Lack of paid family and medical leave has a particularly detrimental impact on women’s economic security, as women are more likely than men to serve as primary caregivers and are therefore more likely to need paid time off to ensure that their children or other family members receive the medical care and attention that they need. Paid leave also increases women’s labor force participation and attachment, which is a key driver of economic growth. Furthermore, when paid leave is enacted, it has been found to increase women’s participation in the labor market long-term, and high labor force participation is key to boosting GDP and economic growth. The United States loses out on an estimated $650 billion each year – 2.9% of total GDP – due to low labor force participation among women aged 25-54 caused by a lack of paid leave and other family supportive policies. One estimate by S&P Global found that if women’s labor force participation in the United States had kept up with that of Norway’s (a country with generous paid leave policies), real U.S. GDP growth would have averaged 3.1 percent from 1970-2016, rather than 2.9 percent, and the U.S. economy would be $1.6 trillion larger than it is today. Passing paid family and medical leave policies now will help ensure future economic growth.

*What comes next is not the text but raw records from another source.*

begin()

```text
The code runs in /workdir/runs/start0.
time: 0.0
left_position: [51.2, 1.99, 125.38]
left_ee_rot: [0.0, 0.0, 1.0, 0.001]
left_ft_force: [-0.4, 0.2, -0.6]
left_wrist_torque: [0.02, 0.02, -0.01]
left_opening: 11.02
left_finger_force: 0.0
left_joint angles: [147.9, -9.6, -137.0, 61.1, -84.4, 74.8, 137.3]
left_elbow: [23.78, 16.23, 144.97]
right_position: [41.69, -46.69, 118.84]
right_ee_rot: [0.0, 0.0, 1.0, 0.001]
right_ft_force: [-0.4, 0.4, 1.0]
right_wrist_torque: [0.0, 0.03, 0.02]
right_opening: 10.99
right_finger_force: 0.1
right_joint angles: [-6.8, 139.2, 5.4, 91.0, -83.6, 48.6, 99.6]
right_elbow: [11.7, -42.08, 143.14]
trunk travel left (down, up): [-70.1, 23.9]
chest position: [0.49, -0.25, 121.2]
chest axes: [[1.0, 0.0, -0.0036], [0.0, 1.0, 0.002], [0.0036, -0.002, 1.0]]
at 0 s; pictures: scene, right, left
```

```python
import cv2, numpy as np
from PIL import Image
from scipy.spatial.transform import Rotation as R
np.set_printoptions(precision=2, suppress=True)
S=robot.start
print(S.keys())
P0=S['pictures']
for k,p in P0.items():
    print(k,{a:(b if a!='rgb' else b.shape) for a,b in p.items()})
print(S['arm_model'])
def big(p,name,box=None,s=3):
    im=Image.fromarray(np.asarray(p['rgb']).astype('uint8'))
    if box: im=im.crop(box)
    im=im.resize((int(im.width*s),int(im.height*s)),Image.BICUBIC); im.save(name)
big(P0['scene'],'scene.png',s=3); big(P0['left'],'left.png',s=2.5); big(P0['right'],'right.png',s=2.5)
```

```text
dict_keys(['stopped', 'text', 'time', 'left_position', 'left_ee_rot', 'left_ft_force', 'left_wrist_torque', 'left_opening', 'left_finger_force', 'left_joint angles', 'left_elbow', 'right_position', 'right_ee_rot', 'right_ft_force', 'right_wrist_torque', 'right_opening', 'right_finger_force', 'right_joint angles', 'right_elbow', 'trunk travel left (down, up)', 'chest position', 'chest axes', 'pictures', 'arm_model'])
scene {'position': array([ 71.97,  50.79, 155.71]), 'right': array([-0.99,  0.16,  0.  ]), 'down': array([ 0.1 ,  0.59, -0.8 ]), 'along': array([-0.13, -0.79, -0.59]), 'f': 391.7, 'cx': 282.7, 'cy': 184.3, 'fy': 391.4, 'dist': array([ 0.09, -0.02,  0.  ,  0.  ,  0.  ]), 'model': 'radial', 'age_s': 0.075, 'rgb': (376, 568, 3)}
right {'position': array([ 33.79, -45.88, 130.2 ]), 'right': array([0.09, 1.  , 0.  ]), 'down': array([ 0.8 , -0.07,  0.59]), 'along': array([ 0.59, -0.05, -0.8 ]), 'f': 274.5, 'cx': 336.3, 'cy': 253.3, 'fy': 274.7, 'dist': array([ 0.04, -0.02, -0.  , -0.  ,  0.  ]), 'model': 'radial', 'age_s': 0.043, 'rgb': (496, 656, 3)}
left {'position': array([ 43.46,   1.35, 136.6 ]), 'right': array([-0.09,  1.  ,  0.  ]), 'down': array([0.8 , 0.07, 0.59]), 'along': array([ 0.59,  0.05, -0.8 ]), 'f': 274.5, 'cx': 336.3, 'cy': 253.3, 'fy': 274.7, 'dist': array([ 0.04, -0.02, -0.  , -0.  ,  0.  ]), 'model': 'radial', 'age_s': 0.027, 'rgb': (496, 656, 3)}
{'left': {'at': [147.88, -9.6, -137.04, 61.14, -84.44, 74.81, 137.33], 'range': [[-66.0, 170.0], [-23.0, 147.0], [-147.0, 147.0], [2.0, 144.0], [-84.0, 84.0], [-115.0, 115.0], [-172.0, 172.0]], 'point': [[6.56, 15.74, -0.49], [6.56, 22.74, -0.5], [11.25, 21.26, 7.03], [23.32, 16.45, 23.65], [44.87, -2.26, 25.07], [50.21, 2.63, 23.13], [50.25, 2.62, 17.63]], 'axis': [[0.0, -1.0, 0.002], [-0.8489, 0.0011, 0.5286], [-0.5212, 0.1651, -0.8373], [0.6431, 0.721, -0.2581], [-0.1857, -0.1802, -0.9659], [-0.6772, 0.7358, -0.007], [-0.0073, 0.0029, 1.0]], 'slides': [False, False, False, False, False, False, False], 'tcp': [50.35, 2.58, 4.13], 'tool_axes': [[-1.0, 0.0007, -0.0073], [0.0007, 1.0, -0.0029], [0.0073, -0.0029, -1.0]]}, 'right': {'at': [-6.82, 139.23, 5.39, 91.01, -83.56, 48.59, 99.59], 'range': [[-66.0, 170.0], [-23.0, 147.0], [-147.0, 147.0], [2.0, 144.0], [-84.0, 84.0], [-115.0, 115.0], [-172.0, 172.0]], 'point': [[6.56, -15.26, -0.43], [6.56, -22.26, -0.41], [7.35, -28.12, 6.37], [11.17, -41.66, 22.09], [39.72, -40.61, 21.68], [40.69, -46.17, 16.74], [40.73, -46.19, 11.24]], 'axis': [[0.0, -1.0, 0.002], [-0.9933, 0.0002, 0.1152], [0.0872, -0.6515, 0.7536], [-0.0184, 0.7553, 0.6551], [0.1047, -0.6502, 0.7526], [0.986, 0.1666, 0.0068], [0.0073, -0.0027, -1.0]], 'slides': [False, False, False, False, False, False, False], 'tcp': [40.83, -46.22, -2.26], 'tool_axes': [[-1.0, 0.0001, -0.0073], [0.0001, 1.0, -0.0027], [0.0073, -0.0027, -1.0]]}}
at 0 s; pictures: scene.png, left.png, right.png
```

Congress has been considering proposals to enact paid family and medical leave since the 1980s. The U.S. has fallen behind other comparable nations on paid family and medical leave for far too long and the American people shouldn’t be forced to wait decades more for important and necessary family supports. The enactment of universal paid family and medical leave is an investment in current and future generations of the nation’s workforce. It will contribute to economic growth by reducing racial and socio-economic inequalities in our workforce, boosting families’ economic security, supporting small businesses and ensuring families can participate fully in the labor market while meeting their care needs. A universal paid leave program will help equip the U.S. economy with the infrastructure it needs for the 21st century to ensure future economic growth is strong, stable and broadly shared.

We urge your support to maintain the inclusion of a robust paid leave program in the final reconciliation package.